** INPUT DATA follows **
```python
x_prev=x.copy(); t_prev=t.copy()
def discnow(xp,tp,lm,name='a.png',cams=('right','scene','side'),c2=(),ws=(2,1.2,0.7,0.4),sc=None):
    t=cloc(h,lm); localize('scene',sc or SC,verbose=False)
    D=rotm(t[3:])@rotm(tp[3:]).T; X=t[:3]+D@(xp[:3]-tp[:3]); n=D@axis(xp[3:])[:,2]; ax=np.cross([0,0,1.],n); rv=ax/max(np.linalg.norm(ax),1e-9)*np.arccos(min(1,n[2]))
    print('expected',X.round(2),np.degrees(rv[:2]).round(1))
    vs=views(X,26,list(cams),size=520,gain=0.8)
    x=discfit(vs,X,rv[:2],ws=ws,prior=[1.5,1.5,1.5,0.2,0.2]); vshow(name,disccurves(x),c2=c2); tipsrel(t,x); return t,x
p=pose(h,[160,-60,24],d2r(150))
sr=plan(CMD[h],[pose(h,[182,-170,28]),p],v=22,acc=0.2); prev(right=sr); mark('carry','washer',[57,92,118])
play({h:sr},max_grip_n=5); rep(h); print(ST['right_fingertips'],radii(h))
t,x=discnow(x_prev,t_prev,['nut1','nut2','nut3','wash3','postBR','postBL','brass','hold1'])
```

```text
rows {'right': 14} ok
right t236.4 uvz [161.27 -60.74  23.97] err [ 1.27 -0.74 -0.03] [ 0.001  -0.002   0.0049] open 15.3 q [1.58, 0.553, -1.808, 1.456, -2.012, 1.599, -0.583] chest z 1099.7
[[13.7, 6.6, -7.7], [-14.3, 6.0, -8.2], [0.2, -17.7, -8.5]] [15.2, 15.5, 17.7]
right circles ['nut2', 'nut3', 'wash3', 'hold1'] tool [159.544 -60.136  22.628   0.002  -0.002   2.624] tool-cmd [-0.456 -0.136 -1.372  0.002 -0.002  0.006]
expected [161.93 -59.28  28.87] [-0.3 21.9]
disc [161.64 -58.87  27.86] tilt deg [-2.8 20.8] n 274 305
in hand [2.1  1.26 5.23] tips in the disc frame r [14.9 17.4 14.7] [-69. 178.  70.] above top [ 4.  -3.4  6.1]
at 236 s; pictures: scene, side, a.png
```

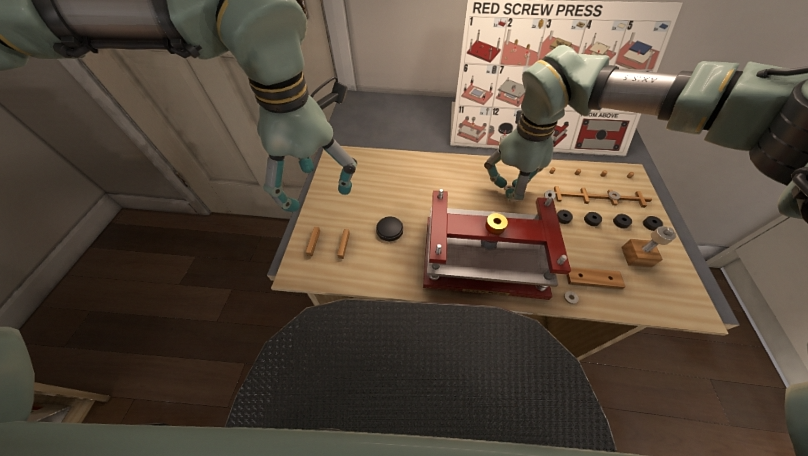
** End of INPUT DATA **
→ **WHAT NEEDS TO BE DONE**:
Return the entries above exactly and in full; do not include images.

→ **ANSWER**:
```python
x_prev=x.copy(); t_prev=t.copy()
def discnow(xp,tp,lm,name='a.png',cams=('right','scene','side'),c2=(),ws=(2,1.2,0.7,0.4),sc=None):
    t=cloc(h,lm); localize('scene',sc or SC,verbose=False)
    D=rotm(t[3:])@rotm(tp[3:]).T; X=t[:3]+D@(xp[:3]-tp[:3]); n=D@axis(xp[3:])[:,2]; ax=np.cross([0,0,1.],n); rv=ax/max(np.linalg.norm(ax),1e-9)*np.arccos(min(1,n[2]))
    print('expected',X.round(2),np.degrees(rv[:2]).round(1))
    vs=views(X,26,list(cams),size=520,gain=0.8)
    x=discfit(vs,X,rv[:2],ws=ws,prior=[1.5,1.5,1.5,0.2,0.2]); vshow(name,disccurves(x),c2=c2); tipsrel(t,x); return t,x
p=pose(h,[160,-60,24],d2r(150))
sr=plan(CMD[h],[pose(h,[182,-170,28]),p],v=22,acc=0.2); prev(right=sr); mark('carry','washer',[57,92,118])
play({h:sr},max_grip_n=5); rep(h); print(ST['right_fingertips'],radii(h))
t,x=discnow(x_prev,t_prev,['nut1','nut2','nut3','wash3','postBR','postBL','brass','hold1'])
```

```text
rows {'right': 14} ok
right t236.4 uvz [161.27 -60.74  23.97] err [ 1.27 -0.74 -0.03] [ 0.001  -0.002   0.0049] open 15.3 q [1.58, 0.553, -1.808, 1.456, -2.012, 1.599, -0.583] chest z 1099.7
[[13.7, 6.6, -7.7], [-14.3, 6.0, -8.2], [0.2, -17.7, -8.5]] [15.2, 15.5, 17.7]
right circles ['nut2', 'nut3', 'wash3', 'hold1'] tool [159.544 -60.136  22.628   0.002  -0.002   2.624] tool-cmd [-0.456 -0.136 -1.372  0.002 -0.002  0.006]
expected [161.93 -59.28  28.87] [-0.3 21.9]
disc [161.64 -58.87  27.86] tilt deg [-2.8 20.8] n 274 305
in hand [2.1  1.26 5.23] tips in the disc frame r [14.9 17.4 14.7] [-69. 178.  70.] above top [ 4.  -3.4  6.1]
at 236 s; pictures: scene, side, a.png
```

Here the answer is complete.